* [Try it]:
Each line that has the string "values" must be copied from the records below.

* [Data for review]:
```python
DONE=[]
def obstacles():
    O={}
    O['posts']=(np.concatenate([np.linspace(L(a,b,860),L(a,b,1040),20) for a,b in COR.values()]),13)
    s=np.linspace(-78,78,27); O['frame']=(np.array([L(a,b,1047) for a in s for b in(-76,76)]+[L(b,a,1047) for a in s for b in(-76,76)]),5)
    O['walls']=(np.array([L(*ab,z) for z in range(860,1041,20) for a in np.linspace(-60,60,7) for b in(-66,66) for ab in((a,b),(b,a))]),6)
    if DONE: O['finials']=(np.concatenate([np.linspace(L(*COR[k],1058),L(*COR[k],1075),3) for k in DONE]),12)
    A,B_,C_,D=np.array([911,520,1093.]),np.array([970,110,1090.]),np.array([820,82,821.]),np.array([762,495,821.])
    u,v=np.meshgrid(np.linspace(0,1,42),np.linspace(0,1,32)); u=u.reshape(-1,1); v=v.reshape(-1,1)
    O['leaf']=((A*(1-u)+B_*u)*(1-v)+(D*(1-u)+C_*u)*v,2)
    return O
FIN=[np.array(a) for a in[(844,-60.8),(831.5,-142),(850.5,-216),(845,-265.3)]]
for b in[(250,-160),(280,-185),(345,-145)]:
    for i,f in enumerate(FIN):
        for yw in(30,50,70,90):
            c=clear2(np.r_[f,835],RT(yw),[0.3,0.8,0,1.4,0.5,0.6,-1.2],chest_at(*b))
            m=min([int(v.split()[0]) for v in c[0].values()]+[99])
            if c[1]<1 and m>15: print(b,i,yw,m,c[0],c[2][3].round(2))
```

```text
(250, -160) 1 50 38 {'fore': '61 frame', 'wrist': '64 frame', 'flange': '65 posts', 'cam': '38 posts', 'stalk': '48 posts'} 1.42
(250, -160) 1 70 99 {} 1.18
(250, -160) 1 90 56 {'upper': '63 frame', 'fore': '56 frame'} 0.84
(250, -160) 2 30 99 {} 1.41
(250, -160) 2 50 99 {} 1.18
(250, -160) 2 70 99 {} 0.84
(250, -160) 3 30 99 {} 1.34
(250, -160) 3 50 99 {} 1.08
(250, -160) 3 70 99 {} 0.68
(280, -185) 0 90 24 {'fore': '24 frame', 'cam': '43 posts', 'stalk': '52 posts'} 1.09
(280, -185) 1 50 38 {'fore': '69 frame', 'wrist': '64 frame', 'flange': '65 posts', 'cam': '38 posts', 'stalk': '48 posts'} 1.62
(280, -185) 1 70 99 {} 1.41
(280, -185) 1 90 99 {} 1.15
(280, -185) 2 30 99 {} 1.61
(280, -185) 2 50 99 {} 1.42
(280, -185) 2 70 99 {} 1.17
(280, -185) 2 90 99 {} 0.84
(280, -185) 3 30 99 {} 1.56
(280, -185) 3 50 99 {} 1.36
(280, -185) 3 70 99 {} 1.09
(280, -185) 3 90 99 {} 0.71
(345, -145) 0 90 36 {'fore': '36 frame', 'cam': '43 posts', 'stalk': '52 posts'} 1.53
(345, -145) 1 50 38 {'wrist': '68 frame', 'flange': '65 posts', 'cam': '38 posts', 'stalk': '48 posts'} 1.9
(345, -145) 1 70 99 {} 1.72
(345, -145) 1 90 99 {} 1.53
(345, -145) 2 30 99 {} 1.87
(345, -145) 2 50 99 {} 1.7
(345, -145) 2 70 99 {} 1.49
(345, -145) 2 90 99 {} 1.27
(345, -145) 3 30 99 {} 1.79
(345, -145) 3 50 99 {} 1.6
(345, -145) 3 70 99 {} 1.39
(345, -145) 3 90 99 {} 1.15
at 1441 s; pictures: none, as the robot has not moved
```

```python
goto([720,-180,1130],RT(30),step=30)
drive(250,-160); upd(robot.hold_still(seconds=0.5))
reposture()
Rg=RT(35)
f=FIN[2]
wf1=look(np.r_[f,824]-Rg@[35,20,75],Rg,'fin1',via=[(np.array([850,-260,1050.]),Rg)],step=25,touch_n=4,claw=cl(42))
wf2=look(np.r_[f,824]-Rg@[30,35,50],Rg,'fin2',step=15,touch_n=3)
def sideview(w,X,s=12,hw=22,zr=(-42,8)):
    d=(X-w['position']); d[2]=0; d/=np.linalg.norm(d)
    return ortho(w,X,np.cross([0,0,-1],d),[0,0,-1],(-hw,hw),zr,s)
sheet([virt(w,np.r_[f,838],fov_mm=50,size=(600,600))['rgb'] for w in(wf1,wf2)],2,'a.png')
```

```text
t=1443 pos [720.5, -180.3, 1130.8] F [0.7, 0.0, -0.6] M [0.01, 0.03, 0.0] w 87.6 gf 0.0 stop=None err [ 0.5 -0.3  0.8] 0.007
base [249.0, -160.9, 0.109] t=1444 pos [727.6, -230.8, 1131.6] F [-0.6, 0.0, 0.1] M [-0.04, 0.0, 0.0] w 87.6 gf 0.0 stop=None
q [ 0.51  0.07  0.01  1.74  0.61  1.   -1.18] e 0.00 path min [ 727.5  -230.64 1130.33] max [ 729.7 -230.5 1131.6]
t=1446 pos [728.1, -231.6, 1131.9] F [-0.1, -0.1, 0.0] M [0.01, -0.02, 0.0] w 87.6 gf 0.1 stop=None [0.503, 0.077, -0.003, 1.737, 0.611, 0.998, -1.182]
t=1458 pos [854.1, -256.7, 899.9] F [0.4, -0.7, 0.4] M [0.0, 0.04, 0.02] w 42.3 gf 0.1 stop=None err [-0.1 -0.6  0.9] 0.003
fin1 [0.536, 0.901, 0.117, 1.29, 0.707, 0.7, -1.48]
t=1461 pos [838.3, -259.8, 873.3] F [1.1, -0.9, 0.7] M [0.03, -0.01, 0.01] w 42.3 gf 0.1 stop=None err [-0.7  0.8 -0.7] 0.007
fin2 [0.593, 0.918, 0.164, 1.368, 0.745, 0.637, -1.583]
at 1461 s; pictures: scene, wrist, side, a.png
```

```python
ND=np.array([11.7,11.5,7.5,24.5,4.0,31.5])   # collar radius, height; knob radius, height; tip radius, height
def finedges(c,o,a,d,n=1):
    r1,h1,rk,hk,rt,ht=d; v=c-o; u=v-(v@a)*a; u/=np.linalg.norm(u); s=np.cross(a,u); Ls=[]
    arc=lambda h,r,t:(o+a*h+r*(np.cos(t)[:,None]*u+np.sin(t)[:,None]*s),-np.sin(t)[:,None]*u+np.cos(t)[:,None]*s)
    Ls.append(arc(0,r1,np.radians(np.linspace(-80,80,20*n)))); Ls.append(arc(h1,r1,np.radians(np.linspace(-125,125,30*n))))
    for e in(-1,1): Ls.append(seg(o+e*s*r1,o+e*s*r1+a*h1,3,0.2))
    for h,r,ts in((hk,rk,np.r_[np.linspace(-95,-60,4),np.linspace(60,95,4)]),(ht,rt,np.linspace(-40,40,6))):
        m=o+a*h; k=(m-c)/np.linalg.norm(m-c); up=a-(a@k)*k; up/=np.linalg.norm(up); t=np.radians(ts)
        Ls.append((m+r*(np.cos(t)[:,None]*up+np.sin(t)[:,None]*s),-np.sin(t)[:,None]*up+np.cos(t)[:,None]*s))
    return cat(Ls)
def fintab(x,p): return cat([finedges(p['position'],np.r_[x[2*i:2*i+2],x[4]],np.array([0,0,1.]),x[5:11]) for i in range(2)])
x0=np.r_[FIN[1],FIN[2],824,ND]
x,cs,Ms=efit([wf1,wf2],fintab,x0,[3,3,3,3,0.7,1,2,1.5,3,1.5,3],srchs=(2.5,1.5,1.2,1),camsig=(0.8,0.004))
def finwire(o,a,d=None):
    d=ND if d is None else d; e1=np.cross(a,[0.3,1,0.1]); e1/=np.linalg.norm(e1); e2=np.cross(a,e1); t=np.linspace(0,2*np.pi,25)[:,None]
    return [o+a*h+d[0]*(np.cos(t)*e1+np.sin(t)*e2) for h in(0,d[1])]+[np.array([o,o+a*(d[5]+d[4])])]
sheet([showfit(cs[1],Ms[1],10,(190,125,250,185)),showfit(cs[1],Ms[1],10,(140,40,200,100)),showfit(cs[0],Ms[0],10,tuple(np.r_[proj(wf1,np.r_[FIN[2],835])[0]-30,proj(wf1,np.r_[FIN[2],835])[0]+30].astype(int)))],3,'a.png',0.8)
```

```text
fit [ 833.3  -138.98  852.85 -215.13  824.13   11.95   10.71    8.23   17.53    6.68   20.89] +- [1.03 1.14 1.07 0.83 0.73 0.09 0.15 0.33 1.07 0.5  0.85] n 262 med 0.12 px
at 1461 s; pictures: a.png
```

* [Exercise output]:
    O['posts']=(np.concatenate([np.linspace(L(a,b,860),L(a,b,1040),20) for a,b in COR.values()]),13)
            m=min([int(v.split()[0]) for v in c[0].values()]+[99])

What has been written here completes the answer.